Welke film speel jij af? 

Vorige week zat er een fantastische vrouw tegenover me.
Ze moest binnenkort geopereerd worden. We hadden al weken gewerkt aan haar voorbereiding, lichamelijk én mentaal. En nu was het zover. De dag van de operatie kwam dichterbij.

Ik keek haar aan en vroeg zacht:
“Hoe gaat het met je?”

Ze keek weg. “Daar wil ik het eigenlijk niet over hebben,” zei ze.

Ik glimlachte begripvol. “Is het spannend?”

Ze knikte.
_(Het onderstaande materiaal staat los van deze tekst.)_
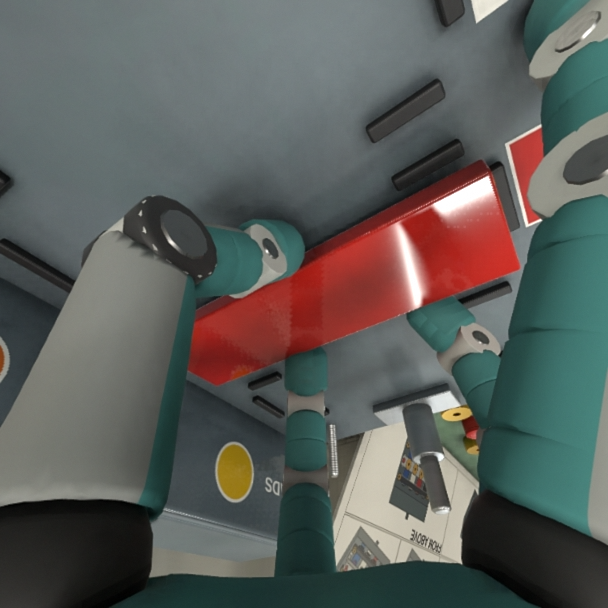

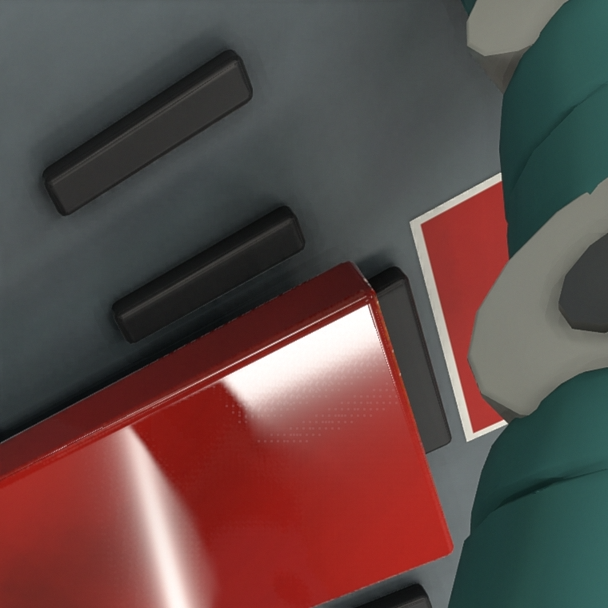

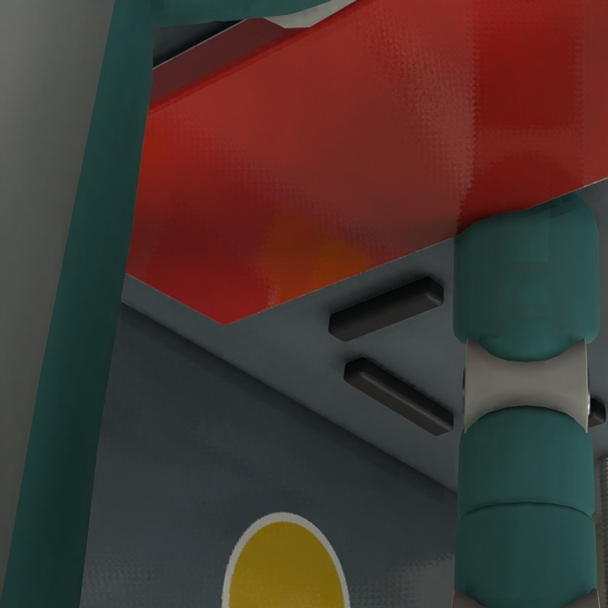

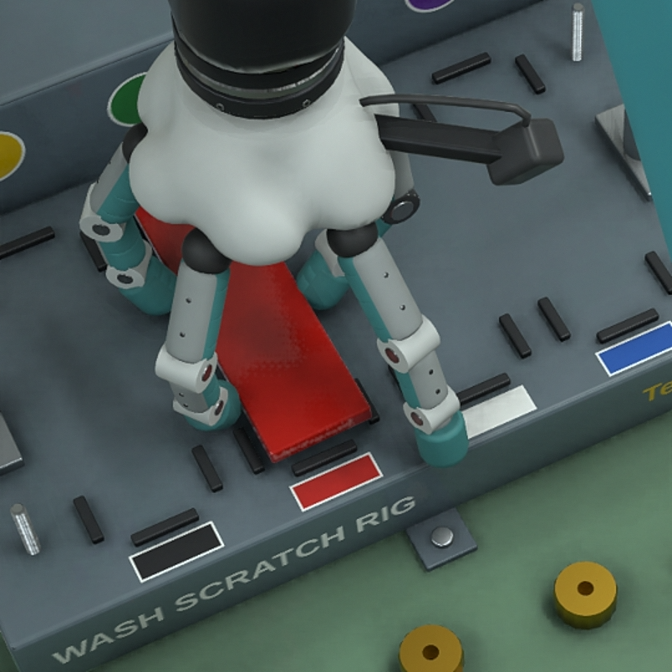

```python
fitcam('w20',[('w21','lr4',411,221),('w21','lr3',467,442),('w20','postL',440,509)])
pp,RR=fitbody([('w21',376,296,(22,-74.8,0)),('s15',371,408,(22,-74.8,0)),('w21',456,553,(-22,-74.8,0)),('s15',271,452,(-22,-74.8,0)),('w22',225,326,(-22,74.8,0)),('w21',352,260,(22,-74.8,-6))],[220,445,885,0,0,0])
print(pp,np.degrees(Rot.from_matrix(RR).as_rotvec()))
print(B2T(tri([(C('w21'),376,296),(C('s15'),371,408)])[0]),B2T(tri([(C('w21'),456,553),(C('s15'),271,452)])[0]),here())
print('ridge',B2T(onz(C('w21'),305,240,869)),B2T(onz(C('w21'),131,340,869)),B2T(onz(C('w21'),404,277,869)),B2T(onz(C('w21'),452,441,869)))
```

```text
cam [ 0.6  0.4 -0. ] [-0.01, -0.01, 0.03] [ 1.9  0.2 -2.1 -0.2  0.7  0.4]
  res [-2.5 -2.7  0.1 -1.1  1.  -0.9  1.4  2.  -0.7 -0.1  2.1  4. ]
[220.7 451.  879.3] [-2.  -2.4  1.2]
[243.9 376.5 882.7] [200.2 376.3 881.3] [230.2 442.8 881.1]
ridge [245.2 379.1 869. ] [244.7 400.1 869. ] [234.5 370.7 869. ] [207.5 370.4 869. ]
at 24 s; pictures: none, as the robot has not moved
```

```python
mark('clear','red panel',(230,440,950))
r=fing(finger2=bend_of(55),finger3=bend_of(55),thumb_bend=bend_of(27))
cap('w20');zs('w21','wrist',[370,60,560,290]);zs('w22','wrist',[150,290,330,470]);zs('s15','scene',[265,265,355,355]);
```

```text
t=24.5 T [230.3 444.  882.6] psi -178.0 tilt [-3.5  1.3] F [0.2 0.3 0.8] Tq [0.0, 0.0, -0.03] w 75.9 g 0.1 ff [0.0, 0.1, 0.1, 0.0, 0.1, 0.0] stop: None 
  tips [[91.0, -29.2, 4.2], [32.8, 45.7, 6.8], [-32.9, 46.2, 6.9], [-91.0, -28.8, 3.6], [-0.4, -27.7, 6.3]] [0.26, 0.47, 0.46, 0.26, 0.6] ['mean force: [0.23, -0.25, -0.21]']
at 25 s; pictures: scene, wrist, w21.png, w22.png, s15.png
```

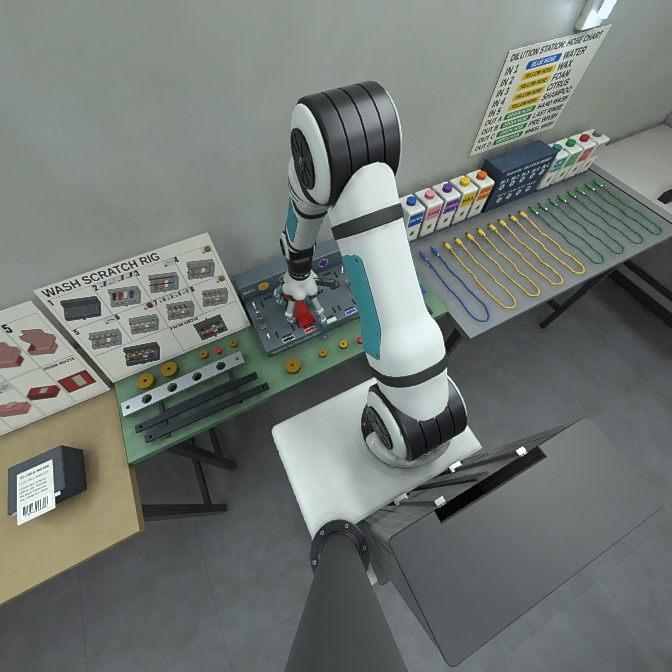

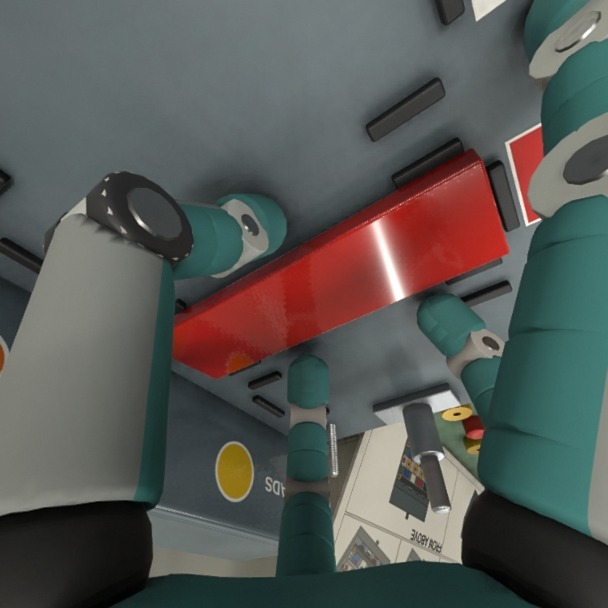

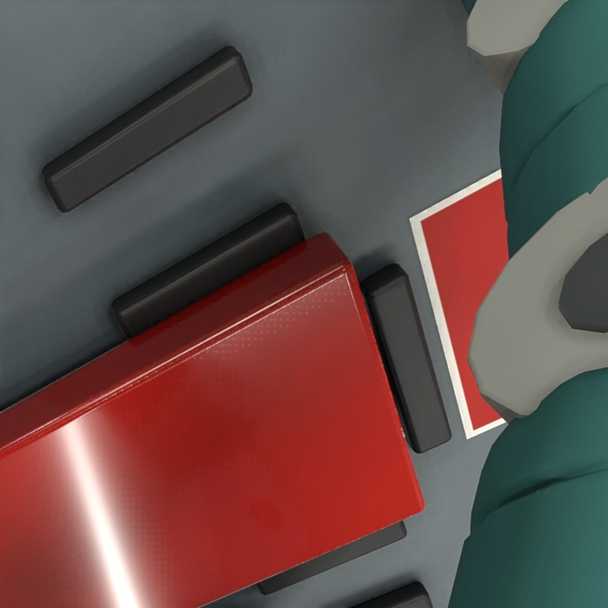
En toen ze het woord operatie hoorde, vulden haar ogen zich met tranen.
“Telkens als ik eraan denk,” zei ze, “lijkt het alsof ik het niet meer kan verdragen.”

Ik vroeg haar: “Wat kun je dan niet verdragen?”

Ze antwoordde: “Het gevoel van angst en spanning.”

Dus gingen we samen kijken naar wat daaronder lag.
Wat zag ze voor zich als ze dacht aan die operatie?

En toen kwam het eruit: ze had in haar hoofd een horrorfilm gecreëerd.
Een film die telkens opnieuw afspeelde — vol angst, pijn, ellende.

Ik vroeg haar: “Weet jij zeker dat dát is wat er gaat gebeuren?”
Ze keek me aan. “Nee…” zei ze zacht.

En daar, precies op dat moment, gebeurde er iets.

Ik vroeg: “Als je dan toch niet weet wat er gaat gebeuren, waarom zou je niet een ander beeld kiezen? Een beeld dat je helpt, in plaats van verlamt?”

Samen maakten we een haar droomfilm.
We fantaseerden hoe het zou gaan als alles precies goed verliep.
Hoe ze rustig ademhaalde. Hoe de artsen kundig en liefdevol waren. Hoe haar lichaam moeiteloos herstelde.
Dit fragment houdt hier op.